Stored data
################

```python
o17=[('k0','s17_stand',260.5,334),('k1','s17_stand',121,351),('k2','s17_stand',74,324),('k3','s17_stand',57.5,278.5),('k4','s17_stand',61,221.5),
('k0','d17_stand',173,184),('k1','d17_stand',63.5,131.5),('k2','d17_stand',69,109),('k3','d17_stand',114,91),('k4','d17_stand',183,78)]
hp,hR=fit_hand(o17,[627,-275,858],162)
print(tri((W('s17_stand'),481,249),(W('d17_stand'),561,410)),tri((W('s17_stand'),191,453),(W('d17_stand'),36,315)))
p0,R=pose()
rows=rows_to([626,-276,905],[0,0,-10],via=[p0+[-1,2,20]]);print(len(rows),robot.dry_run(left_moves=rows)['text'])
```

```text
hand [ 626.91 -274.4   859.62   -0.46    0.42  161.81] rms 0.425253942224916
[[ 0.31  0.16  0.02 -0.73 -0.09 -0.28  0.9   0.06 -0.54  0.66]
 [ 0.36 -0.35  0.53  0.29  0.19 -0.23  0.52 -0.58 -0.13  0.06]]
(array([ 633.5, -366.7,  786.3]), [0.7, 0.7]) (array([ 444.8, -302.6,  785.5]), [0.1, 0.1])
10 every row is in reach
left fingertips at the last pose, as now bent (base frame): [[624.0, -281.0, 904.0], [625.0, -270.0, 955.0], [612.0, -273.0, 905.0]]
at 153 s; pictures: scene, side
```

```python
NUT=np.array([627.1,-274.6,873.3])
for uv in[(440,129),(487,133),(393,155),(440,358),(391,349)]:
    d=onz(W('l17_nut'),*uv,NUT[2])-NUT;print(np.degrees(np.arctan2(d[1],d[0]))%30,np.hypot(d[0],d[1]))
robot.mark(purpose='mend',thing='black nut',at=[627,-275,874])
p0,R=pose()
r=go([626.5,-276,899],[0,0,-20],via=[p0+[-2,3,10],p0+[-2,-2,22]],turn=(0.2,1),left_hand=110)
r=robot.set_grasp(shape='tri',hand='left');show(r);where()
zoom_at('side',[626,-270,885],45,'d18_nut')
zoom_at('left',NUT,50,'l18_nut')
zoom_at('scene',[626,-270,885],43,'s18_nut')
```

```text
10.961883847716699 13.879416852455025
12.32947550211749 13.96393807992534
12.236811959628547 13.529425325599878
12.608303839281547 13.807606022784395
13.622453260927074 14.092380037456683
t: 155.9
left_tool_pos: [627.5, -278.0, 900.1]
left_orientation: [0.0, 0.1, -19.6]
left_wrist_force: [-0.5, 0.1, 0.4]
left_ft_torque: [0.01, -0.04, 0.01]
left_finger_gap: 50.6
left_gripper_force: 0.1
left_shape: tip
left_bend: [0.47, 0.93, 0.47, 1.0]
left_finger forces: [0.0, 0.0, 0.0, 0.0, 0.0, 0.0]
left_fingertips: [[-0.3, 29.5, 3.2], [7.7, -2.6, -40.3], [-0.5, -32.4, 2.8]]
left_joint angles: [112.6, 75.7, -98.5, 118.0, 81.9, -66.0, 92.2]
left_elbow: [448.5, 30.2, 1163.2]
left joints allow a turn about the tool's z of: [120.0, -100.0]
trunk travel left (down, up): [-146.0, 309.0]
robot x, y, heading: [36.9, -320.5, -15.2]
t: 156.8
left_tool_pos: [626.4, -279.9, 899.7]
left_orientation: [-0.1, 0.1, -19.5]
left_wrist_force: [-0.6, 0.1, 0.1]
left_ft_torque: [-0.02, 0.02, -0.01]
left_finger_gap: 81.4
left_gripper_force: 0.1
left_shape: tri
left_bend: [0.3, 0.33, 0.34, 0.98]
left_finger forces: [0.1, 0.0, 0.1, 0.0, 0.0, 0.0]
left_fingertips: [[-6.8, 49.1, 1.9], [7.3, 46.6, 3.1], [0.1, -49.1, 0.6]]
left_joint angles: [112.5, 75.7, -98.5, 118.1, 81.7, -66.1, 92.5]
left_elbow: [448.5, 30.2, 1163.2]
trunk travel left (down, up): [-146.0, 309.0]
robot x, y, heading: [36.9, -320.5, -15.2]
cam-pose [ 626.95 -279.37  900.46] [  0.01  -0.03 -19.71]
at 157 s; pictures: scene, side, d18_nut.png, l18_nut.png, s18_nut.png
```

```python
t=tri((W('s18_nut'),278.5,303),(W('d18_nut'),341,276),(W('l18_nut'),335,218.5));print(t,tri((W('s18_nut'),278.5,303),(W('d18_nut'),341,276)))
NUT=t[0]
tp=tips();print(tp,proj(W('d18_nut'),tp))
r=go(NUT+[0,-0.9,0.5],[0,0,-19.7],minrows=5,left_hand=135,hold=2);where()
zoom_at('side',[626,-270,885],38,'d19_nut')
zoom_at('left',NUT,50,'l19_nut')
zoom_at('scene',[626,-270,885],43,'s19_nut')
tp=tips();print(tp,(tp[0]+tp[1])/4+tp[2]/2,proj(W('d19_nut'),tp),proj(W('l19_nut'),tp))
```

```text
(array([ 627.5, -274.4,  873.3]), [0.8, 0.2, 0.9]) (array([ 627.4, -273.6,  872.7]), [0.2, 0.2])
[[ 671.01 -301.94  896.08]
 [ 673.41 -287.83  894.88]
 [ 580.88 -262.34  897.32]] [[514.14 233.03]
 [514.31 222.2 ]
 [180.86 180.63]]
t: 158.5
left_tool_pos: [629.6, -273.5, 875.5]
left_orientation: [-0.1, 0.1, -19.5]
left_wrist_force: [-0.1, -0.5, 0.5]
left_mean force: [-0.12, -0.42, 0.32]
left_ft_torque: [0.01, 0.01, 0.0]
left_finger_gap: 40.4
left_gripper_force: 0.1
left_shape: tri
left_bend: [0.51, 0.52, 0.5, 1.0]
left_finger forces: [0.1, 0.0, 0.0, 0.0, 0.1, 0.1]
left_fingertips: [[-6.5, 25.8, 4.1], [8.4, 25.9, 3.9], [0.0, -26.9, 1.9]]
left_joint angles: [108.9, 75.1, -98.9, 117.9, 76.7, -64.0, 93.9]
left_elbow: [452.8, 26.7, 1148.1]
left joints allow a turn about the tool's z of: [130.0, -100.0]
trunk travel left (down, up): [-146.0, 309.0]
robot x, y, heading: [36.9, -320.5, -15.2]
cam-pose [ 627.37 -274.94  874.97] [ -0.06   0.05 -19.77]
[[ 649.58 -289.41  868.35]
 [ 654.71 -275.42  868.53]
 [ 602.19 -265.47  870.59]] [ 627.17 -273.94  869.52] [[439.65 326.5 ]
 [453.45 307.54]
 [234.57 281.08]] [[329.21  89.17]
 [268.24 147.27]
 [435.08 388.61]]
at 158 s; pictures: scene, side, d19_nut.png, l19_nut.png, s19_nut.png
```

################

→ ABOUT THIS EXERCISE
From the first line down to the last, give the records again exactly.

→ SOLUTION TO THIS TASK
```python
o17=[('k0','s17_stand',260.5,334),('k1','s17_stand',121,351),('k2','s17_stand',74,324),('k3','s17_stand',57.5,278.5),('k4','s17_stand',61,221.5),
('k0','d17_stand',173,184),('k1','d17_stand',63.5,131.5),('k2','d17_stand',69,109),('k3','d17_stand',114,91),('k4','d17_stand',183,78)]
hp,hR=fit_hand(o17,[627,-275,858],162)
print(tri((W('s17_stand'),481,249),(W('d17_stand'),561,410)),tri((W('s17_stand'),191,453),(W('d17_stand'),36,315)))
p0,R=pose()
rows=rows_to([626,-276,905],[0,0,-10],via=[p0+[-1,2,20]]);print(len(rows),robot.dry_run(left_moves=rows)['text'])
```

```text
hand [ 626.91 -274.4   859.62   -0.46    0.42  161.81] rms 0.425253942224916
[[ 0.31  0.16  0.02 -0.73 -0.09 -0.28  0.9   0.06 -0.54  0.66]
 [ 0.36 -0.35  0.53  0.29  0.19 -0.23  0.52 -0.58 -0.13  0.06]]
(array([ 633.5, -366.7,  786.3]), [0.7, 0.7]) (array([ 444.8, -302.6,  785.5]), [0.1, 0.1])
10 every row is in reach
left fingertips at the last pose, as now bent (base frame): [[624.0, -281.0, 904.0], [625.0, -270.0, 955.0], [612.0, -273.0, 905.0]]
at 153 s; pictures: scene, side
```

```python
NUT=np.array([627.1,-274.6,873.3])
for uv in[(440,129),(487,133),(393,155),(440,358),(391,349)]:
    d=onz(W('l17_nut'),*uv,NUT[2])-NUT;print(np.degrees(np.arctan2(d[1],d[0]))%30,np.hypot(d[0],d[1]))
robot.mark(purpose='mend',thing='black nut',at=[627,-275,874])
p0,R=pose()
r=go([626.5,-276,899],[0,0,-20],via=[p0+[-2,3,10],p0+[-2,-2,22]],turn=(0.2,1),left_hand=110)
r=robot.set_grasp(shape='tri',hand='left');show(r);where()
zoom_at('side',[626,-270,885],45,'d18_nut')
zoom_at('left',NUT,50,'l18_nut')
zoom_at('scene',[626,-270,885],43,'s18_nut')
```

```text
10.961883847716699 13.879416852455025
12.32947550211749 13.96393807992534
12.236811959628547 13.529425325599878
12.608303839281547 13.807606022784395
13.622453260927074 14.092380037456683
t: 155.9
left_tool_pos: [627.5, -278.0, 900.1]
left_orientation: [0.0, 0.1, -19.6]
left_wrist_force: [-0.5, 0.1, 0.4]
left_ft_torque: [0.01, -0.04, 0.01]
left_finger_gap: 50.6
left_gripper_force: 0.1
left_shape: tip
left_bend: [0.47, 0.93, 0.47, 1.0]
left_finger forces: [0.0, 0.0, 0.0, 0.0, 0.0, 0.0]
left_fingertips: [[-0.3, 29.5, 3.2], [7.7, -2.6, -40.3], [-0.5, -32.4, 2.8]]
left_joint angles: [112.6, 75.7, -98.5, 118.0, 81.9, -66.0, 92.2]
left_elbow: [448.5, 30.2, 1163.2]
left joints allow a turn about the tool's z of: [120.0, -100.0]
trunk travel left (down, up): [-146.0, 309.0]
robot x, y, heading: [36.9, -320.5, -15.2]
t: 156.8
left_tool_pos: [626.4, -279.9, 899.7]
left_orientation: [-0.1, 0.1, -19.5]
left_wrist_force: [-0.6, 0.1, 0.1]
left_ft_torque: [-0.02, 0.02, -0.01]
left_finger_gap: 81.4
left_gripper_force: 0.1
left_shape: tri
left_bend: [0.3, 0.33, 0.34, 0.98]
left_finger forces: [0.1, 0.0, 0.1, 0.0, 0.0, 0.0]
left_fingertips: [[-6.8, 49.1, 1.9], [7.3, 46.6, 3.1], [0.1, -49.1, 0.6]]
left_joint angles: [112.5, 75.7, -98.5, 118.1, 81.7, -66.1, 92.5]
left_elbow: [448.5, 30.2, 1163.2]
trunk travel left (down, up): [-146.0, 309.0]
robot x, y, heading: [36.9, -320.5, -15.2]
cam-pose [ 626.95 -279.37  900.46] [  0.01  -0.03 -19.71]
at 157 s; pictures: scene, side, d18_nut.png, l18_nut.png, s18_nut.png
```

```python
t=tri((W('s18_nut'),278.5,303),(W('d18_nut'),341,276),(W('l18_nut'),335,218.5));print(t,tri((W('s18_nut'),278.5,303),(W('d18_nut'),341,276)))
NUT=t[0]
tp=tips();print(tp,proj(W('d18_nut'),tp))
r=go(NUT+[0,-0.9,0.5],[0,0,-19.7],minrows=5,left_hand=135,hold=2);where()
zoom_at('side',[626,-270,885],38,'d19_nut')
zoom_at('left',NUT,50,'l19_nut')
zoom_at('scene',[626,-270,885],43,'s19_nut')
tp=tips();print(tp,(tp[0]+tp[1])/4+tp[2]/2,proj(W('d19_nut'),tp),proj(W('l19_nut'),tp))
```

```text
(array([ 627.5, -274.4,  873.3]), [0.8, 0.2, 0.9]) (array([ 627.4, -273.6,  872.7]), [0.2, 0.2])
[[ 671.01 -301.94  896.08]
 [ 673.41 -287.83  894.88]
 [ 580.88 -262.34  897.32]] [[514.14 233.03]
 [514.31 222.2 ]
 [180.86 180.63]]
t: 158.5
left_tool_pos: [629.6, -273.5, 875.5]
left_orientation: [-0.1, 0.1, -19.5]
left_wrist_force: [-0.1, -0.5, 0.5]
left_mean force: [-0.12, -0.42, 0.32]
left_ft_torque: [0.01, 0.01, 0.0]
left_finger_gap: 40.4
left_gripper_force: 0.1
left_shape: tri
left_bend: [0.51, 0.52, 0.5, 1.0]
left_finger forces: [0.1, 0.0, 0.0, 0.0, 0.1, 0.1]
left_fingertips: [[-6.5, 25.8, 4.1], [8.4, 25.9, 3.9], [0.0, -26.9, 1.9]]
left_joint angles: [108.9, 75.1, -98.9, 117.9, 76.7, -64.0, 93.9]
left_elbow: [452.8, 26.7, 1148.1]
left joints allow a turn about the tool's z of: [130.0, -100.0]
trunk travel left (down, up): [-146.0, 309.0]
robot x, y, heading: [36.9, -320.5, -15.2]
cam-pose [ 627.37 -274.94  874.97] [ -0.06   0.05 -19.77]
[[ 649.58 -289.41  868.35]
 [ 654.71 -275.42  868.53]
 [ 602.19 -265.47  870.59]] [ 627.17 -273.94  869.52] [[439.65 326.5 ]
 [453.45 307.54]
 [234.57 281.08]] [[329.21  89.17]
 [268.24 147.27]
 [435.08 388.61]]
at 158 s; pictures: scene, side, d19_nut.png, l19_nut.png, s19_nut.png
```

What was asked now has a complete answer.